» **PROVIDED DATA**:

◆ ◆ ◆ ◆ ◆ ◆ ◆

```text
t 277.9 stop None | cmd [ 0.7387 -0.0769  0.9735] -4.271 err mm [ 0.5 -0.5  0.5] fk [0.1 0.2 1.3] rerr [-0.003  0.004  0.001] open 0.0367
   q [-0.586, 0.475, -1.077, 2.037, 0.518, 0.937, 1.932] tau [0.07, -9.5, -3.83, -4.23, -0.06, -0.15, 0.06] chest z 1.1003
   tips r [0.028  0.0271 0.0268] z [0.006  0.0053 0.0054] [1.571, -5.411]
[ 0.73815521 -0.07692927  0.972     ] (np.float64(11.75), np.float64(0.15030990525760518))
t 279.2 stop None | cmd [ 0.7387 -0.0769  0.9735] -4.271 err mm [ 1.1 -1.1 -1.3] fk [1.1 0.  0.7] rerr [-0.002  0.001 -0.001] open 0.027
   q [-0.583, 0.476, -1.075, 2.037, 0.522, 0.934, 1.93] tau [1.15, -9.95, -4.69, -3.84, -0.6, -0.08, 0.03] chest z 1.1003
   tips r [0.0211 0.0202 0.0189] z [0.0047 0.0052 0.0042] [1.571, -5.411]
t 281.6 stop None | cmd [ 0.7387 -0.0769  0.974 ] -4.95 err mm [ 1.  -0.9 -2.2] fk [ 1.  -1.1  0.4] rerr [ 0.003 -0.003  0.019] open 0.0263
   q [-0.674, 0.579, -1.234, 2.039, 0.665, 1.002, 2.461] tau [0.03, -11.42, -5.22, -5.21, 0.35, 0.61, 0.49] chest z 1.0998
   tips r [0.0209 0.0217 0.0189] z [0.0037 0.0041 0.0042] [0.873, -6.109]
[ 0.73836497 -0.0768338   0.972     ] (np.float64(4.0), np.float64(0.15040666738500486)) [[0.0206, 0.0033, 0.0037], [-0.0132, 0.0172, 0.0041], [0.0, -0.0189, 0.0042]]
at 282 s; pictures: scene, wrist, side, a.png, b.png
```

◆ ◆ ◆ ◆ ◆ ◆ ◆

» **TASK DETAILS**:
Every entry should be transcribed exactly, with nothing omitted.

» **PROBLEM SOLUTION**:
```text
t 277.9 stop None | cmd [ 0.7387 -0.0769  0.9735] -4.271 err mm [ 0.5 -0.5  0.5] fk [0.1 0.2 1.3] rerr [-0.003  0.004  0.001] open 0.0367
   q [-0.586, 0.475, -1.077, 2.037, 0.518, 0.937, 1.932] tau [0.07, -9.5, -3.83, -4.23, -0.06, -0.15, 0.06] chest z 1.1003
   tips r [0.028  0.0271 0.0268] z [0.006  0.0053 0.0054] [1.571, -5.411]
[ 0.73815521 -0.07692927  0.972     ] (np.float64(11.75), np.float64(0.15030990525760518))
t 279.2 stop None | cmd [ 0.7387 -0.0769  0.9735] -4.271 err mm [ 1.1 -1.1 -1.3] fk [1.1 0.  0.7] rerr [-0.002  0.001 -0.001] open 0.027
   q [-0.583, 0.476, -1.075, 2.037, 0.522, 0.934, 1.93] tau [1.15, -9.95, -4.69, -3.84, -0.6, -0.08, 0.03] chest z 1.1003
   tips r [0.0211 0.0202 0.0189] z [0.0047 0.0052 0.0042] [1.571, -5.411]
t 281.6 stop None | cmd [ 0.7387 -0.0769  0.974 ] -4.95 err mm [ 1.  -0.9 -2.2] fk [ 1.  -1.1  0.4] rerr [ 0.003 -0.003  0.019] open 0.0263
   q [-0.674, 0.579, -1.234, 2.039, 0.665, 1.002, 2.461] tau [0.03, -11.42, -5.22, -5.21, 0.35, 0.61, 0.49] chest z 1.0998
   tips r [0.0209 0.0217 0.0189] z [0.0037 0.0041 0.0042] [0.873, -6.109]
[ 0.73836497 -0.0768338   0.972     ] (np.float64(4.0), np.float64(0.15040666738500486)) [[0.0206, 0.0033, 0.0037], [-0.0132, 0.0172, 0.0041], [0.0, -0.0189, 0.0042]]
at 282 s; pictures: scene, wrist, side, a.png, b.png
```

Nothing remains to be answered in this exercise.